Je signale là ce que je considère comme un véritable danger : c'est la mise en circulation de l'idée qu'il est possible de réduire de dix millions la somme demandée par le gouvernement. Ce qui est plus que problématique. Je dirai même qu'il est certain que cela ne peut pas être. Voici pourquoi. Que peut supporter de billets de banque le pays en temps de paix ? De 20 à 23 million, pas au-delà. Ce qui le prouve, c'est que les banques, malgré le droit dont elles sont armées, malgré la faculté qu'elles ont, d'émettre une quantité de papier bien plus considérable, n'ont jamais réussi à mettre en circulation une somme plus forte.
Dès qu'une somme plus forte était émise, les billets étaient présentés, on en demandait le remboursement. L'émission actuelle va être doublée. Il est vrai que le capital circulant est arrêté ; il n'est pas fondu ; mais il ne circule plus. Pouvez-vous dire qu'il s'est arrêté à concurrence de cette somme énorme, de plus du double de la circulation que le pays supportait auparavant ? C'est ce que je ne pense pas. C'est une expérience à faire. Je ne puis escompter cette éventualité très chimérique pour acquitter la dette sérieuse, positive, exigible de l'Etat.
M. Malou, rapporteur. - S'il s'agissait de décider, en ce moment, que l'emprunt projeté serait réduit à 40 millions, je comprendrais la plupart des objections qui viennent d'être présentées. Mais de quoi s'agissait-il ? Nous vous proposons de consacrer par la loi actuelle le principe d'une faculté pour le gouvernement dont il usera ou dont il n'usera pas. Je ne comprends pas que le gouvernement puisse repousser une simple faculté.
On doute si le pays peut supporter une circulation de 44 millions de papier-monnaie, mais il suffit de consulter les faits pour être convaincu que cette circulation serait insuffisante pour les besoins. De quoi s'agit-il ? De laisser faire une expérience, de laisser le gouvernement juge des faits, de voir dans quelle mesure aura lieu cette émission.
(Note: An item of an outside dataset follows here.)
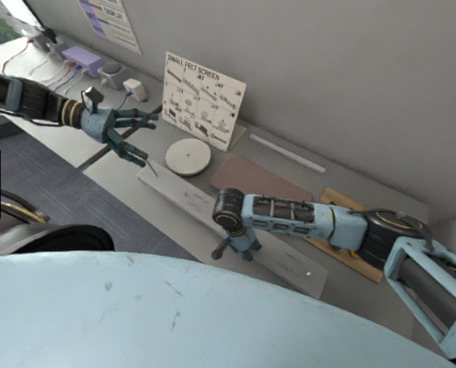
Avant la crise, on évaluait à 150 ou 200 millions la circulation du numéraire, à 20 ou 25 millions celle en billets de banque. Interrogeons les faits qui se passent sous nos yeux. Je demande si par suite de cette malheureuse panique, qui s'augmente tous les jours, ou ne doit pas disposer d'une somme beaucoup plus forte que la différence entre la circulation du papier et ce que nous proposons, non comme une nécessité, mais, j'insiste sur ce point, comme une simple faculté ?
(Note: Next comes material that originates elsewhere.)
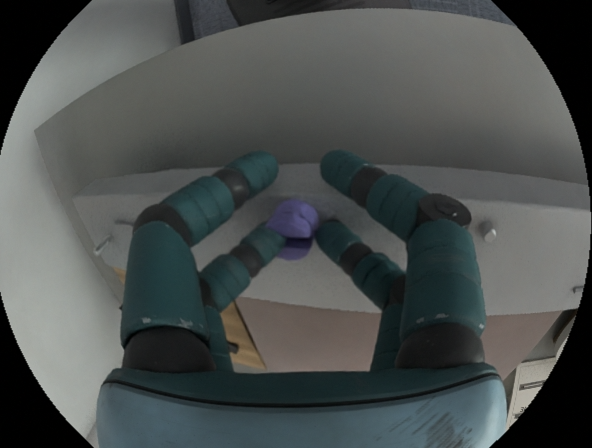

M. de Brouckere. - Je n'ai qu'une observation à faire à l'appui de ce que vient de dire l'honorable rapporteur. Il est vrai que, dans les temps ordinaires, la circulation des billets de banque s'est bornée à la somme déterminée dans le projet du gouvernement. Mais il est à remarquer que ces valeurs circulaient seulement à Bruxelles. Or, par l'effet de la loi, elles s'étendront dans toute la Belgique.
M. le ministre de l’intérieur (M. Rogier). - Messieurs, je dois appuyer les observations de M. le ministre des travaux publics.
Le fait financier nouveau que nous posons ne se justifie que par les circonstances extraordinaires que nous n'avons pas créées et qui ont surgi autour de nous.
Plus d'une voix s'est élevée, en d'autres circonstances, contre le danger de multiplier, outre mesure, les bons du trésor. Nous éprouvons, en ce moment, les inconvénients qui résultent pour le pays d'une émission trop facile de bons du trésor.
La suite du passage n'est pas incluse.